What makes this bunch of young people unique is that they don’t like themselves. It doesn’t occur to them that they deserve better – I mean that they don’t think they deserve a real shot at the good life and the help they desperately need to attain it. To complicate matters, a lot of these young people are truly damaged goods. Even though I’m in the thick of it, I have a hard time calling these things. But this makes it all the more essential that we work on the youngsters we can work with. Those ones aren’t too hard to spot to the perceptive viewer. It’s worth keeping an eye out for the corporals among the privates. And if we get them going, they can sift through their questionable peers.

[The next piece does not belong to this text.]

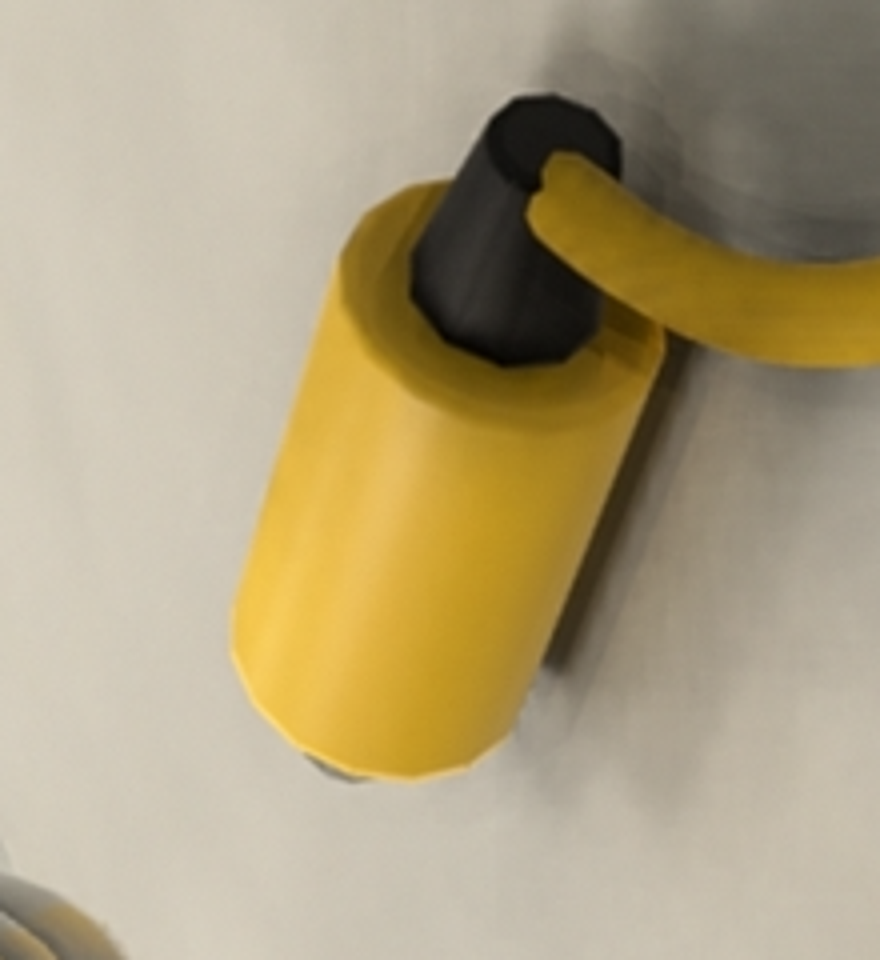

In an ideal world, busy adults could be busy with their business. But the times aren’t ideal. The kids are not alright. Thankfully they’re not done for. They just don’t have a high enough opinion of themselves to think they’re worth anybody’s time – they don’t even think they’re worth their own. But if you have some to spare, consider adopting one of the few you think has some potential. Give it a try even if they don’t ask (most won’t have the courage). But if we’re lucky, they, and your biological grandchildren, will thank you for the help they didn’t know how to ask for.

*** Special thanks to @flicker for encouraging this follow-up post. I hope I moved the needle towards what you were asking about. I owe you at least one more post about the other thing!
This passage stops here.